Dear Maria,
I love you more than anything in this world. I honestly don’t know what I would do without you. You’re the reason I smile. I remember the time when you called me a "bad sister" and said that you were a better sister to Alessio. That really hurt me, Maria. I cried that night. I know you're only 10, but it still stung because I always try to be the best sister to you.
It also hurts when you get annoyed with me just for trying to talk to you. I wish we could talk more, but I understand you. I know you’re starting to go through puberty, and I know it’s a tough time. I just hope that one day, you’ll understand what I’ve been through. More than anything, I hope you never have to go through the same things I have, at my age or any age. I really hope you can enjoy the rest of your childhood without any of the struggles I’ve faced.
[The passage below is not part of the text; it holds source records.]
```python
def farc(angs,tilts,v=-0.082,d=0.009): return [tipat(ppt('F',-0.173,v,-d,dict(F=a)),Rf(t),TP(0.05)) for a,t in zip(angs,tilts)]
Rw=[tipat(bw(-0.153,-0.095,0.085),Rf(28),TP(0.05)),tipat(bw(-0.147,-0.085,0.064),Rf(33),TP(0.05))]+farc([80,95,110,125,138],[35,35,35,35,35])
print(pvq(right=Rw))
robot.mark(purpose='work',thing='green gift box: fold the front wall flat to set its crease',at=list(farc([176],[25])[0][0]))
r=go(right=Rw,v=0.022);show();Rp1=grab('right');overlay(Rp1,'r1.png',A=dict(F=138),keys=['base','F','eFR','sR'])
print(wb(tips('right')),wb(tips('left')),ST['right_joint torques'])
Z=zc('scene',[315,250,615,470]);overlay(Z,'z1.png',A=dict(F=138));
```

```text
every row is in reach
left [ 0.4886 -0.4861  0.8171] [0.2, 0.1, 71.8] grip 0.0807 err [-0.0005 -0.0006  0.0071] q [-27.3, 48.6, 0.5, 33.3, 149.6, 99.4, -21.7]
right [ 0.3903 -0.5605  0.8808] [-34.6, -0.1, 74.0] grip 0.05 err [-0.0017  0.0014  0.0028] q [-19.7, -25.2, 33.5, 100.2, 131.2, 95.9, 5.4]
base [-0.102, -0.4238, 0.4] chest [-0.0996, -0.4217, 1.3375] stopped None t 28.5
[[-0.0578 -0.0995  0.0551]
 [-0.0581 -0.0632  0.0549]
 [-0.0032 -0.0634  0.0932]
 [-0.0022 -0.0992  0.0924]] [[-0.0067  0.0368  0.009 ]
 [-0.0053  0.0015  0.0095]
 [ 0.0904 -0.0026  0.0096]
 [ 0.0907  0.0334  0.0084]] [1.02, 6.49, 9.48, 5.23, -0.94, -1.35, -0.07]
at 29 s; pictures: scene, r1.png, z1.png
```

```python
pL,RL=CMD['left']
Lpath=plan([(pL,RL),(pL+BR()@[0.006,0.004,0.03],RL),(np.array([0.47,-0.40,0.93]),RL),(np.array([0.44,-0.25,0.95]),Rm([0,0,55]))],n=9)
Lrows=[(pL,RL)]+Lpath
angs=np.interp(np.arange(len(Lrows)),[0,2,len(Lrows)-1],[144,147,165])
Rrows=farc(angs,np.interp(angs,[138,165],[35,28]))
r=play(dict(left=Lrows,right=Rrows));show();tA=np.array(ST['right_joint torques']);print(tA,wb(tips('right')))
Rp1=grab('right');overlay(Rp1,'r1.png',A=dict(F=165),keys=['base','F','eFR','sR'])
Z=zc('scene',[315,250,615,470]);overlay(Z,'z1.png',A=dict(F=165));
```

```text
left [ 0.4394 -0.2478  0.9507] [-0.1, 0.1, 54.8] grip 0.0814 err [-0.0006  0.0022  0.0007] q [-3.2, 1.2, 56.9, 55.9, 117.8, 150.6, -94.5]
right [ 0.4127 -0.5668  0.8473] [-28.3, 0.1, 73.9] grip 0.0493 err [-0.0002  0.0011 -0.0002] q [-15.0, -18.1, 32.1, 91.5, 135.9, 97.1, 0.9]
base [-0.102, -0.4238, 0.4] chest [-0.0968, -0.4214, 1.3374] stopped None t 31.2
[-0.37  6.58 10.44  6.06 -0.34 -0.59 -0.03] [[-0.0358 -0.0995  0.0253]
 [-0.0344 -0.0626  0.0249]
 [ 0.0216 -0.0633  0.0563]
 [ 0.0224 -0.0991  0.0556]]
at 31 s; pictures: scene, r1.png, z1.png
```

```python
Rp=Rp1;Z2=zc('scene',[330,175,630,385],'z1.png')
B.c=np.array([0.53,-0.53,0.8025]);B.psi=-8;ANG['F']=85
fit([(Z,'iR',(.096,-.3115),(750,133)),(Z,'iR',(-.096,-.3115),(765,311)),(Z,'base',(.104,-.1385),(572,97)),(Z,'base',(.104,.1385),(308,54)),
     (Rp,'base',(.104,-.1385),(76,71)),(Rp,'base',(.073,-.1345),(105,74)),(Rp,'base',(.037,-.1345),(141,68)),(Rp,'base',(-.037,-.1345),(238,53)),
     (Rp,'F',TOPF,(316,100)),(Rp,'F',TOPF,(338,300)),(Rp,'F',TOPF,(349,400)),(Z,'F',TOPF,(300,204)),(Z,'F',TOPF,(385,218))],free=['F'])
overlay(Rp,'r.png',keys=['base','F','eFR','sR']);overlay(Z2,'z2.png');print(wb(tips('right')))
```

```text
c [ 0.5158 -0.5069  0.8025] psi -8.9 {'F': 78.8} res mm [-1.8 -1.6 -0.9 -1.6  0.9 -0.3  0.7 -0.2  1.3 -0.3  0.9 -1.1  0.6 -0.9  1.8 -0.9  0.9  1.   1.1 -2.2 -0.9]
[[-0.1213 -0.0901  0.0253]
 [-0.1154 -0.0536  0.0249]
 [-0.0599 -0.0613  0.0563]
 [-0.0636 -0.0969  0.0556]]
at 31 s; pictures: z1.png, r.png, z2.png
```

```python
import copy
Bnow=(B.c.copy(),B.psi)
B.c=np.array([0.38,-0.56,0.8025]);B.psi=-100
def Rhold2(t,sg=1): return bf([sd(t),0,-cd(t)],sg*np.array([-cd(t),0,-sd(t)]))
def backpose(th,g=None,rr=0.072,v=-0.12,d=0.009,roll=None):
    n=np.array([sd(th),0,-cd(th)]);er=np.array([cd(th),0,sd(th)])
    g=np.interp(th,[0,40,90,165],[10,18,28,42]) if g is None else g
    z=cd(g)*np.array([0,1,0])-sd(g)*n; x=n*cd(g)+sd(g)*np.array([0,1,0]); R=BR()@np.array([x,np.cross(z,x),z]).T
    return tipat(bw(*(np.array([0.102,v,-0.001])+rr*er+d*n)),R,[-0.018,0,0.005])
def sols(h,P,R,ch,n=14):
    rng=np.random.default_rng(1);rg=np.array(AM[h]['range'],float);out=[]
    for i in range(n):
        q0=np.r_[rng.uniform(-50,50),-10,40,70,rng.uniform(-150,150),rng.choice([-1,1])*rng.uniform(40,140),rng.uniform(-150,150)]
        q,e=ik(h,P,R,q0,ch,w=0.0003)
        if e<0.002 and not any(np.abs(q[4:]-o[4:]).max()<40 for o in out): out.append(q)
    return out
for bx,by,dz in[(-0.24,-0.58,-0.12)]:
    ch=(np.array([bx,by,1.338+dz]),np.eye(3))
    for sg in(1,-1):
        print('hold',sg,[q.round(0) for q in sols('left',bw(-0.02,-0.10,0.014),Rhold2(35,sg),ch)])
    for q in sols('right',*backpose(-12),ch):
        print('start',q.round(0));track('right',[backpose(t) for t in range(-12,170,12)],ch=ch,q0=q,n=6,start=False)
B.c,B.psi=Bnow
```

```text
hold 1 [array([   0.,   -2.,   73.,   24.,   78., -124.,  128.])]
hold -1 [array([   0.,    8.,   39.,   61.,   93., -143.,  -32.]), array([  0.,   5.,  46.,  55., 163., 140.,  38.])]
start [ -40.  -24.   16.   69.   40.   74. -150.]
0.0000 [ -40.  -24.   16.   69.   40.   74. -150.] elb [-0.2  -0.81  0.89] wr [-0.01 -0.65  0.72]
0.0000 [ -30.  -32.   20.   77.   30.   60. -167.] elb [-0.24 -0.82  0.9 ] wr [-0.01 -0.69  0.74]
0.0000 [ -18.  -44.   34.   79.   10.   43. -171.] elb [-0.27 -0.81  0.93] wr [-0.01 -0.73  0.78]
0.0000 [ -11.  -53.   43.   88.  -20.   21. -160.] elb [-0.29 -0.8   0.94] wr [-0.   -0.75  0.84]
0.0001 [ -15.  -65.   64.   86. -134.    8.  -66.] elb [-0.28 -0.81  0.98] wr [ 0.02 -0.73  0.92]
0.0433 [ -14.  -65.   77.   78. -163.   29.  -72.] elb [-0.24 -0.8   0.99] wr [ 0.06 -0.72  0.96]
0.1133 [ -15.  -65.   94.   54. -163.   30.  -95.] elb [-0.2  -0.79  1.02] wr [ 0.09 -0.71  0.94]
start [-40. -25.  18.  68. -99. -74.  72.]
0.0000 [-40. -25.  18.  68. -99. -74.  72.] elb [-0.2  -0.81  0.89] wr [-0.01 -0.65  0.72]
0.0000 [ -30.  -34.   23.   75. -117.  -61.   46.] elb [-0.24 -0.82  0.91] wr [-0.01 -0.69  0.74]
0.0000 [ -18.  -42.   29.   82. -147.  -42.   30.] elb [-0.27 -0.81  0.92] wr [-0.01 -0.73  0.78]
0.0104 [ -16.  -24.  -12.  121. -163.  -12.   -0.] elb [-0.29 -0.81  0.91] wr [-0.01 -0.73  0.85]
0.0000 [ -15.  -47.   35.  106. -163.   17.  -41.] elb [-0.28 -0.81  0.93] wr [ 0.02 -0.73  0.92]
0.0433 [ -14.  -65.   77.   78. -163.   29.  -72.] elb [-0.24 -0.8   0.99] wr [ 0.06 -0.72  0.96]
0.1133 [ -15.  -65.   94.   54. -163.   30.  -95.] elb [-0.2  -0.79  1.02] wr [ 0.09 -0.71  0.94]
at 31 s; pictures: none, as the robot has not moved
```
That one time I saw you step on the scale in the bathroom, my heart just sank. I saw so much of myself in you in that moment. Then I saw you doing workouts in your room, and I came to you to say, "Please, don’t start this at such a young age. Please, just enjoy your childhood." I didn’t know if you could see the tears in my eyes, but I was really on the verge of crying. It broke my heart.
Then, that time when Mom caught you on the scale, her words hurt more than I expected. She said, "What the hell are you doing? Are you starting now like your sister?" Her voice was so harsh. It stung. I cried that night, too.
I just want you to know, Maria: Enjoy the rest of your childhood. Please, enjoy it. Don’t let the things that hurt me start to hurt you. I love you more than words can say.